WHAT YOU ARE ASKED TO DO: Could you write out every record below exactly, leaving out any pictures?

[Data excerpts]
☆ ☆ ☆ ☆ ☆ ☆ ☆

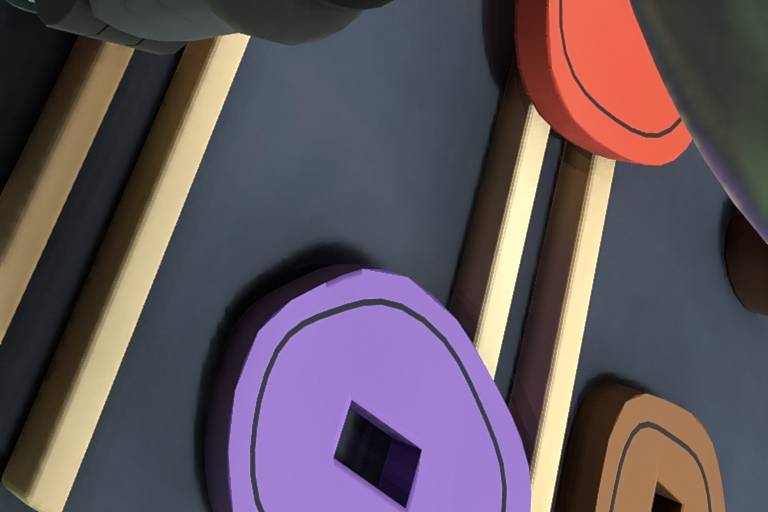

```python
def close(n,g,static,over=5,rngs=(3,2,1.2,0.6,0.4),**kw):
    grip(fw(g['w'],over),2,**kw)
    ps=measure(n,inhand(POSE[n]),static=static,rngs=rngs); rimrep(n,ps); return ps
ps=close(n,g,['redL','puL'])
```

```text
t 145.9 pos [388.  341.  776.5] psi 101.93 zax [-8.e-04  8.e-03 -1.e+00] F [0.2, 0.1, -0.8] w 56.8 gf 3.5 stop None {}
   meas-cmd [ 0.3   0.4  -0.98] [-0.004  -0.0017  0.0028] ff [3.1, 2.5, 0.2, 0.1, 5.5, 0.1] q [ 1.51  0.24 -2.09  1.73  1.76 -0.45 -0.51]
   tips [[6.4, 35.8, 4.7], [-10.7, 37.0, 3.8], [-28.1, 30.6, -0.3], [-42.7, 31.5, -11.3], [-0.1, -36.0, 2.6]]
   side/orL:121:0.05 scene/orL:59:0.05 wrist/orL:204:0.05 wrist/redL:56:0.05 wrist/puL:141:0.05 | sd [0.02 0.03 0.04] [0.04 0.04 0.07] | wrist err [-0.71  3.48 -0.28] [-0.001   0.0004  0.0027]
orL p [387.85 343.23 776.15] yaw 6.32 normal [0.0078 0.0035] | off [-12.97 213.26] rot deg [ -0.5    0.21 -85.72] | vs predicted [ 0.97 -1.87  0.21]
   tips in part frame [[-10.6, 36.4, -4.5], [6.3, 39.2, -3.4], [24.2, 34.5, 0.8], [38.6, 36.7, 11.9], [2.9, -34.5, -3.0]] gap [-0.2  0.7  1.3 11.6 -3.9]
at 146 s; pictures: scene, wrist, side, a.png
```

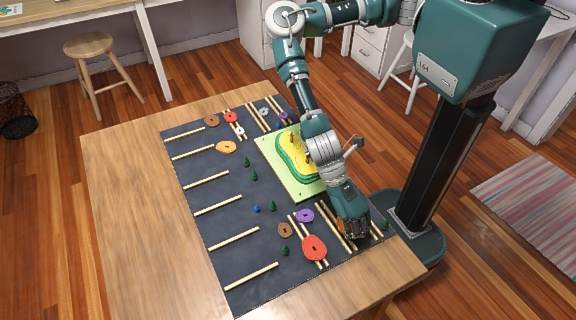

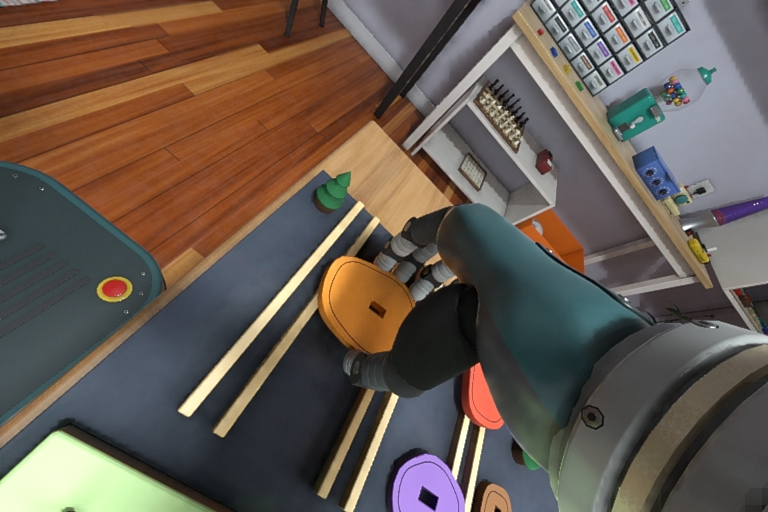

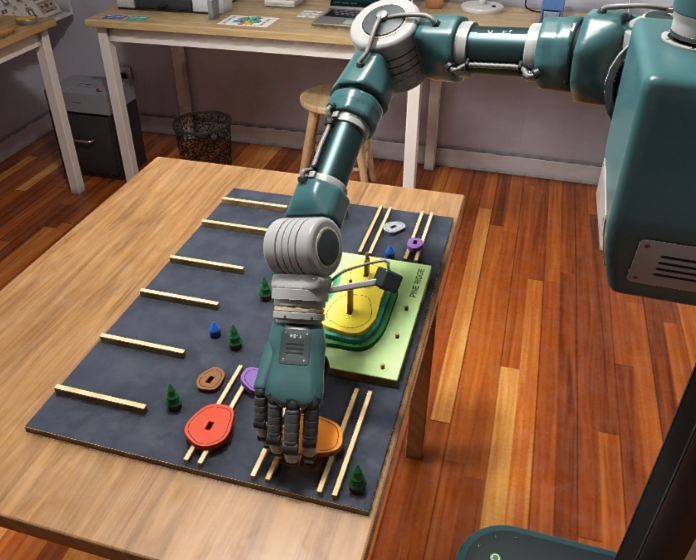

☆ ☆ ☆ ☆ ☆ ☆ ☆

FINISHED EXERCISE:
```python
def close(n,g,static,over=5,rngs=(3,2,1.2,0.6,0.4),**kw):
    grip(fw(g['w'],over),2,**kw)
    ps=measure(n,inhand(POSE[n]),static=static,rngs=rngs); rimrep(n,ps); return ps
ps=close(n,g,['redL','puL'])
```

```text
t 145.9 pos [388.  341.  776.5] psi 101.93 zax [-8.e-04  8.e-03 -1.e+00] F [0.2, 0.1, -0.8] w 56.8 gf 3.5 stop None {}
   meas-cmd [ 0.3   0.4  -0.98] [-0.004  -0.0017  0.0028] ff [3.1, 2.5, 0.2, 0.1, 5.5, 0.1] q [ 1.51  0.24 -2.09  1.73  1.76 -0.45 -0.51]
   tips [[6.4, 35.8, 4.7], [-10.7, 37.0, 3.8], [-28.1, 30.6, -0.3], [-42.7, 31.5, -11.3], [-0.1, -36.0, 2.6]]
   side/orL:121:0.05 scene/orL:59:0.05 wrist/orL:204:0.05 wrist/redL:56:0.05 wrist/puL:141:0.05 | sd [0.02 0.03 0.04] [0.04 0.04 0.07] | wrist err [-0.71  3.48 -0.28] [-0.001   0.0004  0.0027]
orL p [387.85 343.23 776.15] yaw 6.32 normal [0.0078 0.0035] | off [-12.97 213.26] rot deg [ -0.5    0.21 -85.72] | vs predicted [ 0.97 -1.87  0.21]
   tips in part frame [[-10.6, 36.4, -4.5], [6.3, 39.2, -3.4], [24.2, 34.5, 0.8], [38.6, 36.7, 11.9], [2.9, -34.5, -3.0]] gap [-0.2  0.7  1.3 11.6 -3.9]
at 146 s; pictures: scene, wrist, side, a.png
```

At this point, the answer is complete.